Well, maybe not, Ms. Perone, but it's easy enough to see why the crowd in the stadium is less than smitten with the efficiency of the players down on the field. That would be because the crowd is so vast and mixed and contradictory in its impulses as to make the players wonder how much they can get by with actually doing.

The politicians are committed formally to doing their best for us, but they can't figure out as a body what we want, inasmuch as we appear to want everything: tax, spend, cut, raise, go to work, go away.

We learn, not for the first time, that big government in a democratic society sometimes doesn't work worth a ... choose your own term of opprobrium.

The main thing is, it doesn't work. There's too much of it. You can't manipulate the constantly moving pieces in order to achieve general satisfaction. Someone's always displeased, not to mention mad enough to fling you out of office and replace you.

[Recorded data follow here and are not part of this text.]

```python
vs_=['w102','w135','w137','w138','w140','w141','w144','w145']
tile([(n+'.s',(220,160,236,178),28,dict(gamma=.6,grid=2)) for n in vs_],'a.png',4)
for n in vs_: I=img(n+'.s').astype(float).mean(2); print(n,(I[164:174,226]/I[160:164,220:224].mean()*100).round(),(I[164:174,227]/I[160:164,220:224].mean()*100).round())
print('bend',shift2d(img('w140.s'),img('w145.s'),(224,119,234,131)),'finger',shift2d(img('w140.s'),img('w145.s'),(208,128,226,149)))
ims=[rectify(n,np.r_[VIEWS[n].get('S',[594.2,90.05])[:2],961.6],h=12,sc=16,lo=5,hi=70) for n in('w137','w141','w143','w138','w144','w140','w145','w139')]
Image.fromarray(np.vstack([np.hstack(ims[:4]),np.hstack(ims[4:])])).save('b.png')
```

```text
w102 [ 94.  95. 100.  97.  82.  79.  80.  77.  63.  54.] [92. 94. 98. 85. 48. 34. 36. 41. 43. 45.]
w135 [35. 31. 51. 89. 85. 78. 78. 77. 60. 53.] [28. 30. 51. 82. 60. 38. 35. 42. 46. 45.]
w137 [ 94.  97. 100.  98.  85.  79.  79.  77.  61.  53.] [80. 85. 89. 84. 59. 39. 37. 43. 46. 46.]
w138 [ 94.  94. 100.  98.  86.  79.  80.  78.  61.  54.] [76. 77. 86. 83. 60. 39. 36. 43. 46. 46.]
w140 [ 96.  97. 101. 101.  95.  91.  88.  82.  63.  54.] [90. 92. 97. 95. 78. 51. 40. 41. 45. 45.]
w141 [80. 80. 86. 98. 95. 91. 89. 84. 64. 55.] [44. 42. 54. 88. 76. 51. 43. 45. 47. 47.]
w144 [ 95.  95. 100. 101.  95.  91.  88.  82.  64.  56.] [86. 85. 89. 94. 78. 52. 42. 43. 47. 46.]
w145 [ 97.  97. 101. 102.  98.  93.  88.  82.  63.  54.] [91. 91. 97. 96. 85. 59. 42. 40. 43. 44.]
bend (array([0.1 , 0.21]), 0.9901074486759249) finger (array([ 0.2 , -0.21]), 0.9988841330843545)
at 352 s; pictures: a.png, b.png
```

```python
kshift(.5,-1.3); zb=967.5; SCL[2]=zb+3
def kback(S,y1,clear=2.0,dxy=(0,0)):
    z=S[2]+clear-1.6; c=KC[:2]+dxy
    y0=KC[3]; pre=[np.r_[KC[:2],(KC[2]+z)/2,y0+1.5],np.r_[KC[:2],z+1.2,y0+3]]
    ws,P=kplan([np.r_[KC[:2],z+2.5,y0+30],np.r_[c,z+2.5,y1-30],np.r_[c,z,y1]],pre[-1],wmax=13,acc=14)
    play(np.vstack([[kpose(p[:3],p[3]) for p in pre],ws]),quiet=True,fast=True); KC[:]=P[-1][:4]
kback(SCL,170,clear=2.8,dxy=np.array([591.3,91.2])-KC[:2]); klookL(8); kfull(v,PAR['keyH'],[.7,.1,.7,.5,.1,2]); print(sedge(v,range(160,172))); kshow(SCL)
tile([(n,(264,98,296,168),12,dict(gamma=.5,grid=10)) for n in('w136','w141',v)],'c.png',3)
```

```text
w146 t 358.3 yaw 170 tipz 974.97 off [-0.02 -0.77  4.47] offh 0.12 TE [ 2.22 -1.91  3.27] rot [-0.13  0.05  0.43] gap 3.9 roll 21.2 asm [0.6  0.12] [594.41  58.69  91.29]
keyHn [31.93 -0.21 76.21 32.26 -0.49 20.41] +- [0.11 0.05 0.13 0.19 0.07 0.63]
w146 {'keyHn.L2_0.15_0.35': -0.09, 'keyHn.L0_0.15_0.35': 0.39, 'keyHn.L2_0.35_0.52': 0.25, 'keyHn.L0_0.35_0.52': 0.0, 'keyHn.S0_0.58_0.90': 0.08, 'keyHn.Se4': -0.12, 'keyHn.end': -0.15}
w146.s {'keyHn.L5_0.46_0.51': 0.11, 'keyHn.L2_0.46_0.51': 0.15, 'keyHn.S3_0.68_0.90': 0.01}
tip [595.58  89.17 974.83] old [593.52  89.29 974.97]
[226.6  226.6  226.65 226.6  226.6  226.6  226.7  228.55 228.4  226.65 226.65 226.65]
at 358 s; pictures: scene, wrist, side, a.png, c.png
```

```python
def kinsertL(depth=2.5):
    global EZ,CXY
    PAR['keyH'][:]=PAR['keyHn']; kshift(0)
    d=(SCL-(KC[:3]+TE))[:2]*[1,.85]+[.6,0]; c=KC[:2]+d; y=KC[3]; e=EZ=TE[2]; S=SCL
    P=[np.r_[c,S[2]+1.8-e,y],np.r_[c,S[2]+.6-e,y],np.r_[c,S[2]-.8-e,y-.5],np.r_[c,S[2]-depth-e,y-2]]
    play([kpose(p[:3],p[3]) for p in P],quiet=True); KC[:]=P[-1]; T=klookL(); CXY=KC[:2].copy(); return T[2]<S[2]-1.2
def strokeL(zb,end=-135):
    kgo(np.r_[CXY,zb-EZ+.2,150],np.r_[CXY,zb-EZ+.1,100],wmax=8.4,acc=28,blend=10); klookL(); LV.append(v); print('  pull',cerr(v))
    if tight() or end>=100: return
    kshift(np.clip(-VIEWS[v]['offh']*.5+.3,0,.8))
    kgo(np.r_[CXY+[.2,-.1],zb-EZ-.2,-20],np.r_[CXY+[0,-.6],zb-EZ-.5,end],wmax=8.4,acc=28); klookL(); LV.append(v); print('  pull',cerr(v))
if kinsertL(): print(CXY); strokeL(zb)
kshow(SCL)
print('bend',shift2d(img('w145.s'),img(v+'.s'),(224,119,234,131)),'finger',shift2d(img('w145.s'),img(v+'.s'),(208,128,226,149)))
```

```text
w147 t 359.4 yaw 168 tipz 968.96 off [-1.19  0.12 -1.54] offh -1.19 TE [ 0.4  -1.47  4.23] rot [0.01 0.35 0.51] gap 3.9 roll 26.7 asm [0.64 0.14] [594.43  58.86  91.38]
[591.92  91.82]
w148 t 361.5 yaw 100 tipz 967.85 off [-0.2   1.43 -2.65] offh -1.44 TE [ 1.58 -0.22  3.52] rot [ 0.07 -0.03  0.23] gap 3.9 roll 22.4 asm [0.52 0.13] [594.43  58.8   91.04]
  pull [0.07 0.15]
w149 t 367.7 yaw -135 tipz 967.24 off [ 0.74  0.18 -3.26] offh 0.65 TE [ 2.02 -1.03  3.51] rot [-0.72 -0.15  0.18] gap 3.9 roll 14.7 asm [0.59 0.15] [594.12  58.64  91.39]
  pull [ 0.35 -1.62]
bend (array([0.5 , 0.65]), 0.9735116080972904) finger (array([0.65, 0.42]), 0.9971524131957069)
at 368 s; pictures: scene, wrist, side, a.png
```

The present mess in Washington has less to do with money than with the things our money has been buying: regulation of business, subsidized mortgages, health insurance for all, subsidies for the elderly, subsidies to farmers, student loans, consumer protection, the advancement and affirmation of social outsiders (long after they've ceased to be outsiders), bread and circus games for anyone left out of all the fun. Liberal politicians are largely responsible for the vast superstructure of federal benevolence, but conservatives have gotten in their own licks, e.g., ethanol subsidies for independent or Republican Iowa farmers.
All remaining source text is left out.